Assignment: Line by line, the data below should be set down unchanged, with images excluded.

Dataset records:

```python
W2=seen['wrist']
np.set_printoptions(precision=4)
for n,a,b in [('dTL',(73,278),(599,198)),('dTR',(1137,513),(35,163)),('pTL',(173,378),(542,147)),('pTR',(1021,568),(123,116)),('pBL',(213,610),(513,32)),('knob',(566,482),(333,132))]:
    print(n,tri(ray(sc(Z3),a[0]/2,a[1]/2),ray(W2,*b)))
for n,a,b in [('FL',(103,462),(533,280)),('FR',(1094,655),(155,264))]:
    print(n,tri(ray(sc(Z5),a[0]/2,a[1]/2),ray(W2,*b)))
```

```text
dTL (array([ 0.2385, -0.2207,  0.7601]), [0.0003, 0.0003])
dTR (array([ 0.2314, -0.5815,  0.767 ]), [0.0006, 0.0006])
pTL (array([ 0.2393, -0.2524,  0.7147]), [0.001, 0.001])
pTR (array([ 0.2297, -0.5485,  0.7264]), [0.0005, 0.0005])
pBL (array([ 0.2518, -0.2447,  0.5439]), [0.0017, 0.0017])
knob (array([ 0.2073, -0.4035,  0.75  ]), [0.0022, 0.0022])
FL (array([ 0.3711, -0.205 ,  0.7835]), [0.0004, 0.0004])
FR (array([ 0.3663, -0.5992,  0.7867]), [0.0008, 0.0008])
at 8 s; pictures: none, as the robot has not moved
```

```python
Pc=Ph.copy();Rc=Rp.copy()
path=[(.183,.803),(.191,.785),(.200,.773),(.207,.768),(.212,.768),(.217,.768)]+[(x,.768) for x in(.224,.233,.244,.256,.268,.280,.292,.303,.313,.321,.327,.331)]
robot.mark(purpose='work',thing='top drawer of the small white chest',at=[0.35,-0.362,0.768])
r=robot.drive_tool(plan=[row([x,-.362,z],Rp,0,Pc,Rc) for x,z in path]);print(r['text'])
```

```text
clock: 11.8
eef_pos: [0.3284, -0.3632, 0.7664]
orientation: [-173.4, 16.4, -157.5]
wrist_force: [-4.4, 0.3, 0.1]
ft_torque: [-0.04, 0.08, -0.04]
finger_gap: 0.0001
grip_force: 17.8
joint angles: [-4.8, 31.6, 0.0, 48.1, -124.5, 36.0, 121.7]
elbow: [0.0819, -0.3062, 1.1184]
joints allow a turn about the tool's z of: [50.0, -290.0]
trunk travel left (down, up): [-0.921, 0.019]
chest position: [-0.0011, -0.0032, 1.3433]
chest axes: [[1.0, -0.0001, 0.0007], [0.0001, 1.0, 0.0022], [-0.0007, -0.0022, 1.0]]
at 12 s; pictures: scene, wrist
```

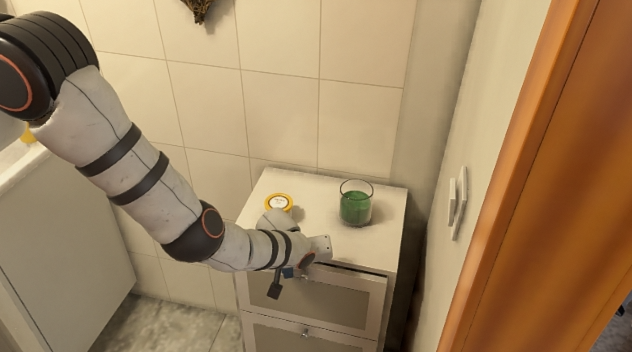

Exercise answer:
```python
W2=seen['wrist']
np.set_printoptions(precision=4)
for n,a,b in [('dTL',(73,278),(599,198)),('dTR',(1137,513),(35,163)),('pTL',(173,378),(542,147)),('pTR',(1021,568),(123,116)),('pBL',(213,610),(513,32)),('knob',(566,482),(333,132))]:
    print(n,tri(ray(sc(Z3),a[0]/2,a[1]/2),ray(W2,*b)))
for n,a,b in [('FL',(103,462),(533,280)),('FR',(1094,655),(155,264))]:
    print(n,tri(ray(sc(Z5),a[0]/2,a[1]/2),ray(W2,*b)))
```

```text
dTL (array([ 0.2385, -0.2207,  0.7601]), [0.0003, 0.0003])
dTR (array([ 0.2314, -0.5815,  0.767 ]), [0.0006, 0.0006])
pTL (array([ 0.2393, -0.2524,  0.7147]), [0.001, 0.001])
pTR (array([ 0.2297, -0.5485,  0.7264]), [0.0005, 0.0005])
pBL (array([ 0.2518, -0.2447,  0.5439]), [0.0017, 0.0017])
knob (array([ 0.2073, -0.4035,  0.75  ]), [0.0022, 0.0022])
FL (array([ 0.3711, -0.205 ,  0.7835]), [0.0004, 0.0004])
FR (array([ 0.3663, -0.5992,  0.7867]), [0.0008, 0.0008])
at 8 s; pictures: none, as the robot has not moved
```

```python
Pc=Ph.copy();Rc=Rp.copy()
path=[(.183,.803),(.191,.785),(.200,.773),(.207,.768),(.212,.768),(.217,.768)]+[(x,.768) for x in(.224,.233,.244,.256,.268,.280,.292,.303,.313,.321,.327,.331)]
robot.mark(purpose='work',thing='top drawer of the small white chest',at=[0.35,-0.362,0.768])
r=robot.drive_tool(plan=[row([x,-.362,z],Rp,0,Pc,Rc) for x,z in path]);print(r['text'])
```

```text
clock: 11.8
eef_pos: [0.3284, -0.3632, 0.7664]
orientation: [-173.4, 16.4, -157.5]
wrist_force: [-4.4, 0.3, 0.1]
ft_torque: [-0.04, 0.08, -0.04]
finger_gap: 0.0001
grip_force: 17.8
joint angles: [-4.8, 31.6, 0.0, 48.1, -124.5, 36.0, 121.7]
elbow: [0.0819, -0.3062, 1.1184]
joints allow a turn about the tool's z of: [50.0, -290.0]
trunk travel left (down, up): [-0.921, 0.019]
chest position: [-0.0011, -0.0032, 1.3433]
chest axes: [[1.0, -0.0001, 0.0007], [0.0001, 1.0, 0.0022], [-0.0007, -0.0022, 1.0]]
at 12 s; pictures: scene, wrist
```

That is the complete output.